Requisiti per esodati

Per lavoratori prossimi al pensionamento – ai quali viene concesso il pensionamento anticipato – la norma intende coloro che matureranno i requisiti per la pensione di vecchiaia nei 4 anni successivi alla cessazione del rapporto di lavoro, restringendo così il campo rispetto a quanto concesso precedentemente alla Riforma del Lavoro del ministro Fornero.

Non sono invece previsti requisiti a livello di anzianità contributiva minima dei lavoratori (prima della riforma del lavoro era di 29 anni).

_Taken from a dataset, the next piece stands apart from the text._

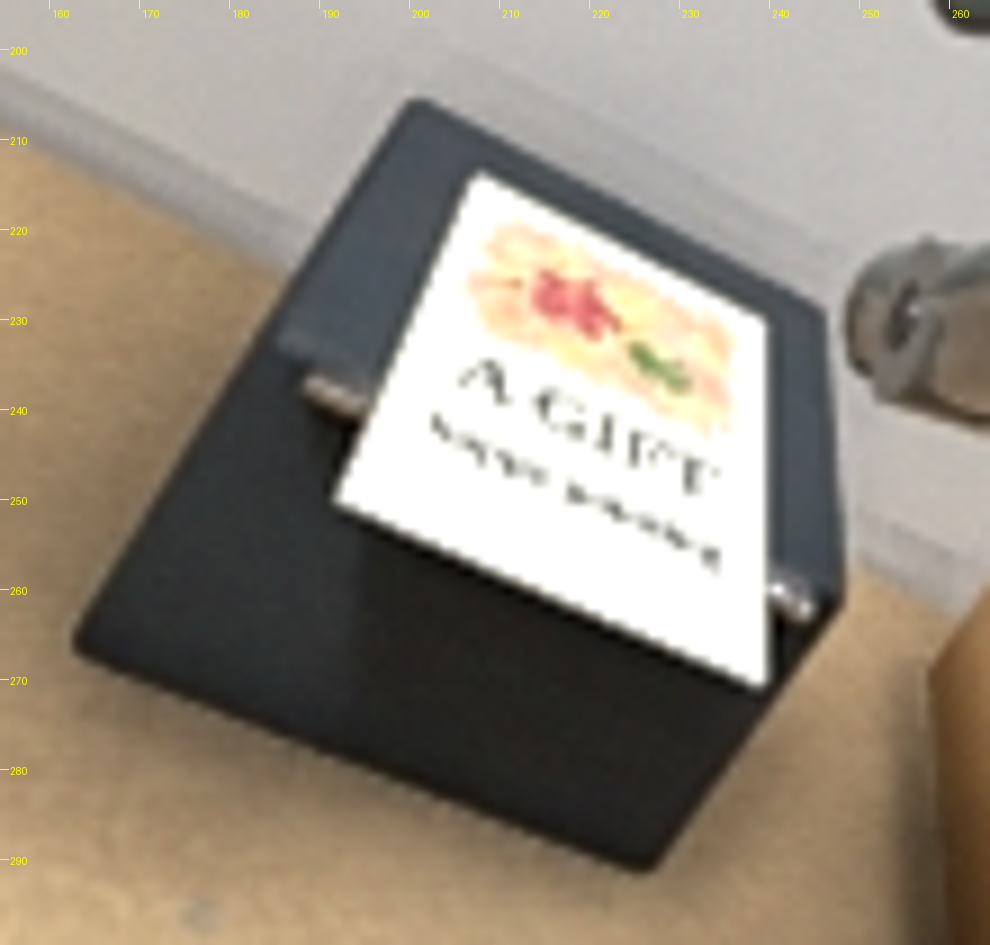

=> Consulta le nuove regole introdotte dalla Riforma del Lavoro

Doveri del datore di lavoro

Per quanto concerne le prestazioni erogate, il datore di lavoro è chiamato a garantire un importo almeno “pari al trattamento di pensione che spetterebbe in base alle regole vigenti, ed a corrispondere all’INPS la contribuzione fino al raggiungimento dei requisiti minimi per il pensionamento”. Sarà lo stesso Istituto a definire il quantum dovuto dall’azienda, ovvero a calcolare l’importo della pensione maturato dal lavoratore.

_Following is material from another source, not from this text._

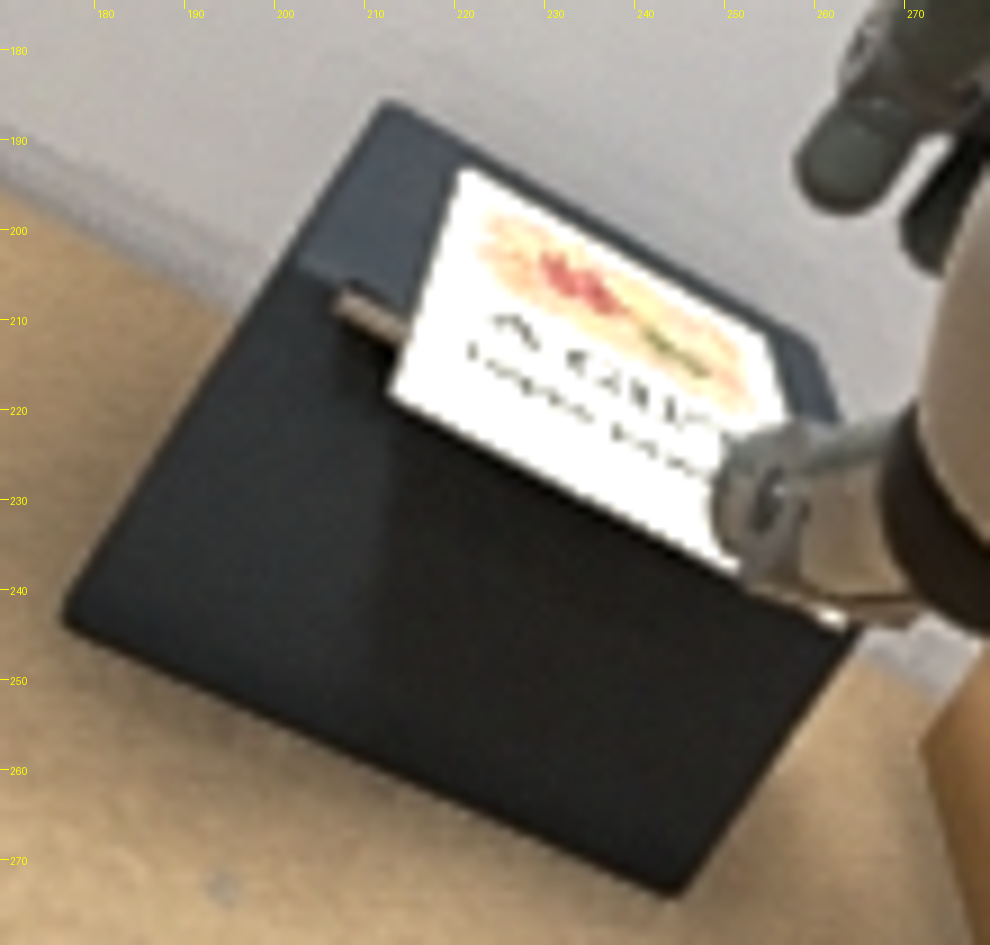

Quella che il datore di lavoro continuerà a versare all’INPS è una contribuzione figurativa, prevista dal comma 5. Il comma 3 prevede invece che per dare efficacia all’accordo il datore di lavoro dovrà presentare “apposita domanda all’INPS, accompagnata dalla presentazione di una fideiussione bancaria a garanzia della solvibilità in relazione agli obblighi”.

Una delle novità introdotte dalla riforma del lavoro riguarda il caso in cui il datore di lavoro risulti mensilmente inadempiente ai doveri indicati nell’accordo: in questo caso “l’INPS è tenuto a non erogare le prestazioni”. Dunque non varrà più i il principio della “automaticità delle prestazioni“.

Perché vengano applicate queste norme, tuttavia, è necessario che l’INPS renda note le disposizioni applicative.